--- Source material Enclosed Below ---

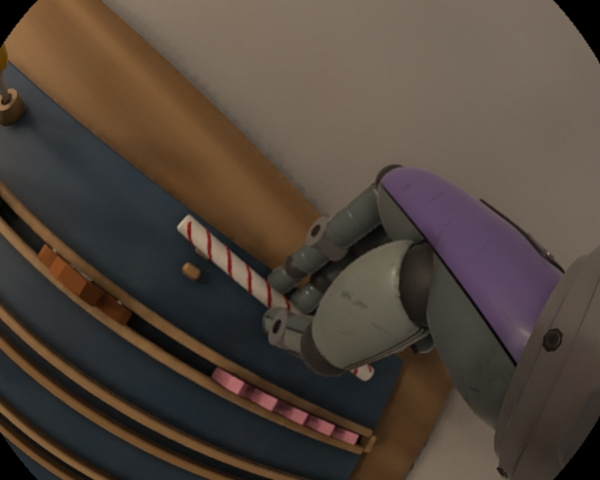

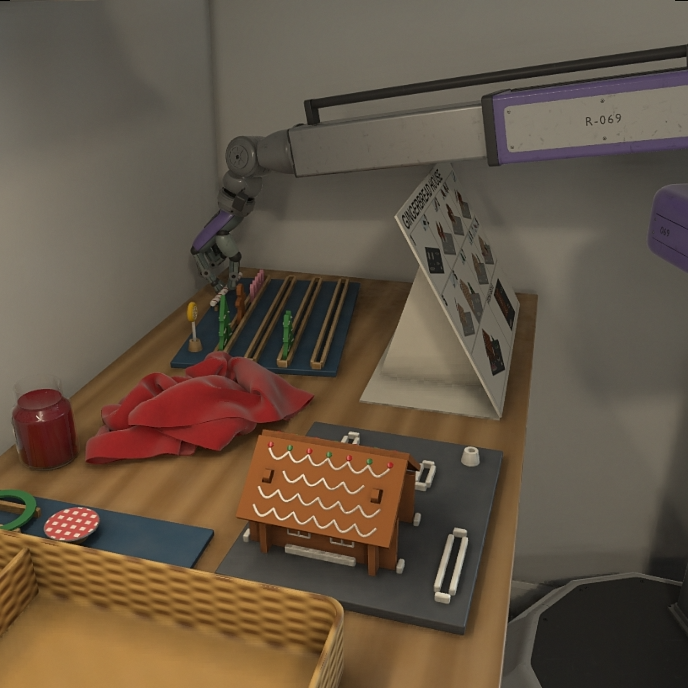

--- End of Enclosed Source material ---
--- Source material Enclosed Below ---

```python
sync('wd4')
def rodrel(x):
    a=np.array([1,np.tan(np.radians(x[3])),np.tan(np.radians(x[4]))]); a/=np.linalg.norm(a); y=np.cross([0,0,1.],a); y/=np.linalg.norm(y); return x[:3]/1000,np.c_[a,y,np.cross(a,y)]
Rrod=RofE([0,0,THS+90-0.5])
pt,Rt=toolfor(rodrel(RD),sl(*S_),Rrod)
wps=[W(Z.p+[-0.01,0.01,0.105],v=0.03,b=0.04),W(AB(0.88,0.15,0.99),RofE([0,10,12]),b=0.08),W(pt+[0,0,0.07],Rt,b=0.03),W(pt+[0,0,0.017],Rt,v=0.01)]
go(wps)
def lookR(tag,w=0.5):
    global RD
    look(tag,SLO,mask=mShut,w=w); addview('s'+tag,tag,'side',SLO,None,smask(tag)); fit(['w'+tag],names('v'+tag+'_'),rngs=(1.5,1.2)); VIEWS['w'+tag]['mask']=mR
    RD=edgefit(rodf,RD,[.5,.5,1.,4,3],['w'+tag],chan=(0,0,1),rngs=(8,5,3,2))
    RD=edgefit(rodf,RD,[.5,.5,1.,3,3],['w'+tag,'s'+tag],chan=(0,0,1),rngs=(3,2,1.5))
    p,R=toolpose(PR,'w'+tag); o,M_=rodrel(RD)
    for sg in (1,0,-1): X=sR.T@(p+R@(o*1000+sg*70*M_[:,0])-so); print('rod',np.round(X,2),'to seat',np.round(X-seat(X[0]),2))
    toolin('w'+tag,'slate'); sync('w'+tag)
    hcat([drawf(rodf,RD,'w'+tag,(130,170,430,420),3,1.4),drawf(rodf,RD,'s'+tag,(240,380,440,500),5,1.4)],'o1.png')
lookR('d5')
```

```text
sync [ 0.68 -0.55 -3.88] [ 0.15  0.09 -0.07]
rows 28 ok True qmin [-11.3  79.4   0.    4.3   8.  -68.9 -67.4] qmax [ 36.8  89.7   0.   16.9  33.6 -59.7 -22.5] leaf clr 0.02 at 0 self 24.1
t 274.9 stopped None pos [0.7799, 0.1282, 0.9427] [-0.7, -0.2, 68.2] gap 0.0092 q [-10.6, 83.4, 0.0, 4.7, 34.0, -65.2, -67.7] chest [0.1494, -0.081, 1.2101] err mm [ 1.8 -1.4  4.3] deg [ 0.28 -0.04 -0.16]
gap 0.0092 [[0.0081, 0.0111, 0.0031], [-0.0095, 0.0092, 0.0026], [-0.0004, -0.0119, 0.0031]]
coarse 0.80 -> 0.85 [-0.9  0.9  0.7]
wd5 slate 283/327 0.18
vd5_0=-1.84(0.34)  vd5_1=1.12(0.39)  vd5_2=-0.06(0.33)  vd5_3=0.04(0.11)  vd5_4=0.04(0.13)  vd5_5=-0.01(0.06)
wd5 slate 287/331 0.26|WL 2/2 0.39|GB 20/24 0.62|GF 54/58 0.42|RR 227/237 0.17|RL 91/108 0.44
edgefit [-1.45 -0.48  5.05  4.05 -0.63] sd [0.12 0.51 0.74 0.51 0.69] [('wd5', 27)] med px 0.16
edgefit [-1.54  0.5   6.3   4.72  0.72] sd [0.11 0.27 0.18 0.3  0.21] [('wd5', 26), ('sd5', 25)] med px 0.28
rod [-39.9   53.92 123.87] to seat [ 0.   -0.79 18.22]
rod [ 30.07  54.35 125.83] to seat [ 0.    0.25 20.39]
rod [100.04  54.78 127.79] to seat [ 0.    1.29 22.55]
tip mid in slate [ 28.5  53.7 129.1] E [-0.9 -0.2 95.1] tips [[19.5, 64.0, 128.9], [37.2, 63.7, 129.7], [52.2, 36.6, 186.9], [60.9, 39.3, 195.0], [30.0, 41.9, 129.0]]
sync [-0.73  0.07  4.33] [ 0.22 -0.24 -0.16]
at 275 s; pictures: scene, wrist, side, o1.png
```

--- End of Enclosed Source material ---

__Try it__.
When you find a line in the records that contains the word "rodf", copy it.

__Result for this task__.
    RD=edgefit(rodf,RD,[.5,.5,1.,4,3],['w'+tag],chan=(0,0,1),rngs=(8,5,3,2))
    RD=edgefit(rodf,RD,[.5,.5,1.,3,3],['w'+tag,'s'+tag],chan=(0,0,1),rngs=(3,2,1.5))
    hcat([drawf(rodf,RD,'w'+tag,(130,170,430,420),3,1.4),drawf(rodf,RD,'s'+tag,(240,380,440,500),5,1.4)],'o1.png')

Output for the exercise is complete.